Don Benigno se fue a la biblioteca y rebuscó por todos lados
hasta encontrar un libro con grabados de la leyenda de San Brandán, luego
encontró unas escrituras y signos celtas, se lo enseñó todo a Diego y éste
reconoció parte como los grabados del altar, eran celtas y latín.
El doctor ya no tuvo dudas, alguien había estado en la isla
mucho antes y todo hacía parecer que la leyenda de San Brandán que daba nombre
a la isla, por lo menos era auténtica.
Otro día, le preguntó si había explorado más cuevas y Diego
le contó:
Al costado de donde estaba el altar, había una cueva cuya
entrada era muy estrecha, yo, notando que por allí entraba mucho aire y que se
veía luz, ayudado por palos y piedras, ensanché la entrada, una vez pasada
ésta, se fue agrandando y llegó a una gran nave, en el fondo había un pequeño
lago, era agua salada, Me tiré a nadar en él y vi unas piedra blancas, no pudo
coger ninguna porque parecían sujetas al fondo, por la marca en las orillas del
lago, me di cuenta de que allí dentro también había fuertes mareas, por lo cual
sospeché que estaba comunicado con el mar abierto.

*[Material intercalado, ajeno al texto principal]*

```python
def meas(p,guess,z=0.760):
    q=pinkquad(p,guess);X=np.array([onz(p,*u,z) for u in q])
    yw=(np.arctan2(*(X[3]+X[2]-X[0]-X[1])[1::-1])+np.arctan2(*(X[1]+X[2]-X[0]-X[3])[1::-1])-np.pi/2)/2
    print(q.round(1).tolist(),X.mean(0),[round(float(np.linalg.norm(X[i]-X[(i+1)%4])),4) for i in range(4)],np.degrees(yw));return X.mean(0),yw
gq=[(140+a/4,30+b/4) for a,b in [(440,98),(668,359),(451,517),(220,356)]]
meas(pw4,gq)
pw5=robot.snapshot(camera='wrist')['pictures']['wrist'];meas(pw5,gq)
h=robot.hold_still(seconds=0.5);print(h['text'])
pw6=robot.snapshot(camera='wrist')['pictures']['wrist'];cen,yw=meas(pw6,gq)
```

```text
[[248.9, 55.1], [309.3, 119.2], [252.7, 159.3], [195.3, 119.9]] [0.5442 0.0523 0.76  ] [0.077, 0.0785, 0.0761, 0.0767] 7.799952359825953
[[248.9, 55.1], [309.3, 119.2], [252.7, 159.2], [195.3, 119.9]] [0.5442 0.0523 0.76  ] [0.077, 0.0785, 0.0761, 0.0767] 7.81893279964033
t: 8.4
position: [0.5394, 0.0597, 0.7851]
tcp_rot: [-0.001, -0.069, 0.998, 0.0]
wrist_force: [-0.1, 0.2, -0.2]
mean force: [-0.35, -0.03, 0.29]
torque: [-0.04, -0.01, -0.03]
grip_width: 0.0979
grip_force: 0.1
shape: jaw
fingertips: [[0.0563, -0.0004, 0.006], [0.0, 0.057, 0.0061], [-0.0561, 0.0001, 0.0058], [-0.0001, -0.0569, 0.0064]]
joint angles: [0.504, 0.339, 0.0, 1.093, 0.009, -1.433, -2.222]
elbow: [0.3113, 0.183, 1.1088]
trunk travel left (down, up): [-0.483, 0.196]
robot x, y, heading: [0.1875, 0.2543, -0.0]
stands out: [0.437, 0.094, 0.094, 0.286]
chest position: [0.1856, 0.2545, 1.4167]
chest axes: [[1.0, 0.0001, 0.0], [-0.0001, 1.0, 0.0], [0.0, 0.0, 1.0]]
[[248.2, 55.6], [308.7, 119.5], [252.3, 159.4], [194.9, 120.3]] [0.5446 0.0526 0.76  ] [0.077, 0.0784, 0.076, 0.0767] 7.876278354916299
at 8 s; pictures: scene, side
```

No tuve más que esperar a que bajase la marea, cuando
ocurrió vi las piedra al completo, eran blancas y brillantes, muy pulidas, la
mayoría eran columnas, había a cientos, eran como una iglesia pero rodeadas de
gradas, también de aquel material blanco brillante.
Don Benigno buscó otros libros y le enseñó a Diego un
grabado de la Grecia clásica.
Si, así era todo, dijo Diego.
El doctor dio un
respingo de alegría, había descubierto la existencia de la Atlántida.